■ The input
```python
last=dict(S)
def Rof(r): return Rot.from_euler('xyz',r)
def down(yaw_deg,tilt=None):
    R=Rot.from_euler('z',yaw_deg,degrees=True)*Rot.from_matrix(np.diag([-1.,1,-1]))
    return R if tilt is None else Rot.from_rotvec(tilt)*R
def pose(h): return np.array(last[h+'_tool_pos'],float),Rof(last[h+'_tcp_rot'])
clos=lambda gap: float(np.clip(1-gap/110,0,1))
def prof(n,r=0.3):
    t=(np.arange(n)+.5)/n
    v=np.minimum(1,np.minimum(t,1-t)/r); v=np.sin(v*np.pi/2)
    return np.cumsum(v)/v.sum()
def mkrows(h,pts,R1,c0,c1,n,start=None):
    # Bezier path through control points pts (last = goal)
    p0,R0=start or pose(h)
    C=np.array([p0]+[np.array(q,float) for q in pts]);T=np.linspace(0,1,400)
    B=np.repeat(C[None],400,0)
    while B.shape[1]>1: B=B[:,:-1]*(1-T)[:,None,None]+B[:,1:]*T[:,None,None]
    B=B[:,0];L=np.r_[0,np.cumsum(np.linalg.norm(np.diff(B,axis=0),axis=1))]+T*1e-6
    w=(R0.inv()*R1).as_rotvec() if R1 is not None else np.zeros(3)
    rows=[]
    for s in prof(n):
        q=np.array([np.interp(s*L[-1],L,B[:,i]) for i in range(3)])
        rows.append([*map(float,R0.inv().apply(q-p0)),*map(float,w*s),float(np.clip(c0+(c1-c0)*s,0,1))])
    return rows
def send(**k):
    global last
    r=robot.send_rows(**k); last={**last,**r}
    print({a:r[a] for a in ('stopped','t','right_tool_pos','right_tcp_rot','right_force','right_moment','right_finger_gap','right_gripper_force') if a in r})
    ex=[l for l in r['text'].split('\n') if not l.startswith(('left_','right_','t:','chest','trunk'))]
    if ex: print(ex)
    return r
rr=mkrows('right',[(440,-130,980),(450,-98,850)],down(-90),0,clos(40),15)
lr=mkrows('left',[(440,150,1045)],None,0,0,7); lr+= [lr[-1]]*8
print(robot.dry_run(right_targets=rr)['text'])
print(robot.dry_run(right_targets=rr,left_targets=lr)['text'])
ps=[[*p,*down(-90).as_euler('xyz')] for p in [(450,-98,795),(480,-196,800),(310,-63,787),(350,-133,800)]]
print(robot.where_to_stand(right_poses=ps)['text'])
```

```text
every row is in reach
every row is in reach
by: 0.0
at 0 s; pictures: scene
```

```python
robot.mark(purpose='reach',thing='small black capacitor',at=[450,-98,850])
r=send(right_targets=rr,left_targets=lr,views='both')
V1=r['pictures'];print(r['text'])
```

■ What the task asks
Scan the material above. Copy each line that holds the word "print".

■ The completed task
    print({a:r[a] for a in ('stopped','t','right_tool_pos','right_tcp_rot','right_force','right_moment','right_finger_gap','right_gripper_force') if a in r})
    if ex: print(ex)
print(robot.dry_run(right_targets=rr)['text'])
print(robot.dry_run(right_targets=rr,left_targets=lr)['text'])
print(robot.where_to_stand(right_poses=ps)['text'])
V1=r['pictures'];print(r['text'])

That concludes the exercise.